In keeping with Platonic thought, it is not even simply a renewed version of the earth and heavens we know, but the ideal, the way they are meant to be, new, fresh, pure, filled with hope and promise.
And now, back to shifting our perspective: We cannot hear this passage rightly if we limit our imaginations to simply seeing things renewed and restored to what they once were.
Instead, we have to shift our hopes and imagination to be open to a revealing of a world that is beyond our imagination — where death and tears and weeping and war are no more.
Can you imagine this?
No? Well, that makes sense!
The promise that things are going to be made new.
Beyond our imaginations, beyond our schemes and hopes, beyond our shared or conflicting interests.
The world we get a glimpse of is certainly still complex, filled with diverse people who have all sorts of needs and interests.
But the common element, the principle that leads all creation to the ideal form, the resurrected and made new world, is, going back once again, to the undoing of the power of death.
Your perfect heaven and earth are probably in conflict, at least to some degree, with my idea of perfect heaven and earth.
But what I hear in this passage, in the words from this loud voice from the throne, is the promise of two things that we likely share across humanity and therefore give all people something to hope for and collectively share.
I have mentioned the first many times already: In the new creation, death is no more.
Think of our common problems in this world: disease, famine, unbearable climates, misused power, poverty and greed.
We can pretty safely agree that all of these things are struggles for all humanity.
And I would say that these are all markers of the power of death.
If we did not struggle against the reality of death, then diseases would have no power.
Hunger and famine would be non issues, there would be no need to hoard or starve.
The struggles with these things are rooted in the impending nature of death which we are all trying to fight off and delay.
When death dies, we are collectively released from that burden.

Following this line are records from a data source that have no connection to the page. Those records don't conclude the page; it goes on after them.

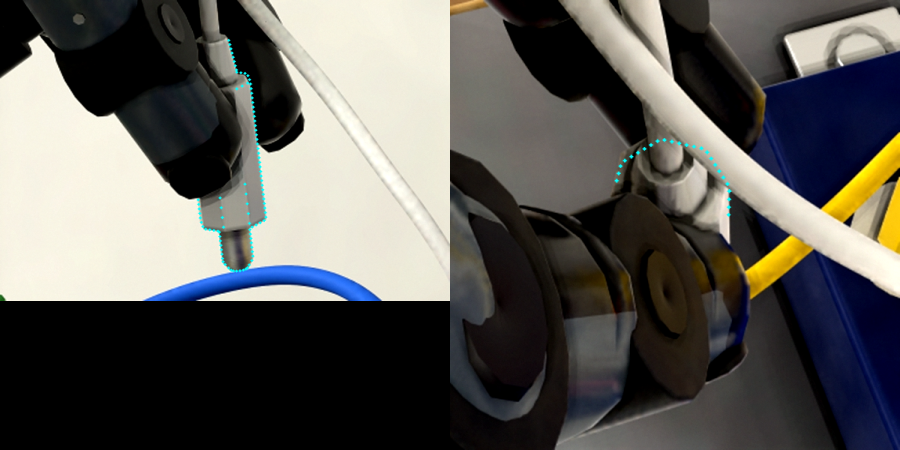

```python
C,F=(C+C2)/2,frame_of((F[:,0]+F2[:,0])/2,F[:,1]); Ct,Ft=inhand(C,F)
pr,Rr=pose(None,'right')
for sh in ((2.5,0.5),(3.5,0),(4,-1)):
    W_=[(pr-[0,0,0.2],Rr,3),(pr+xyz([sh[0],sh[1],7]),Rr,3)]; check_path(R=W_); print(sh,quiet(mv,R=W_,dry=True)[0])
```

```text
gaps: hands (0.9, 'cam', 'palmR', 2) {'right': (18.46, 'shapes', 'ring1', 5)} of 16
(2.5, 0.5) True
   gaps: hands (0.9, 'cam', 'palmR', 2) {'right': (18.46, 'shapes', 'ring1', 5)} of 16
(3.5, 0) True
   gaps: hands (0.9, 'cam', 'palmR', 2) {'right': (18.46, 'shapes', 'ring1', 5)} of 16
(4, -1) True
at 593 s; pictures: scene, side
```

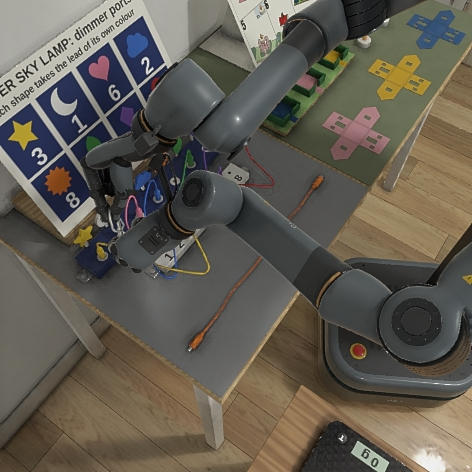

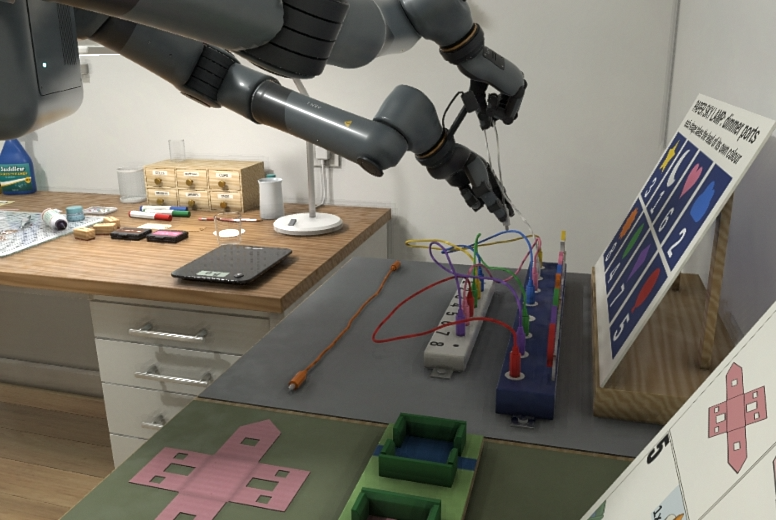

The second piece in this passage that binds us up into a common hope, a shared interest in the new creation, new heaven, and new earth, is presence.
God’s presence, among us, to be exact.
I’ve read a lot of things from traditions of faith all around the world.
All across the religious spectrum is this deep hope that the divine might be present with us.
Certainly we can easily see this in Christianity, Judaism, and Islam — the desire to please God and be with God.
But I would argue this expands even beyond those religious traditions.
Even the one who does not believe in God, is yet, as a human being, one who desires presence.
Perhaps they describe that as consciousness or awareness.
Maybe it is found in the intimacy of a loving partnership with another person.
Whatever way this desire gets lived out, there is something deep within us that longs for presence, in ourselves and from the other.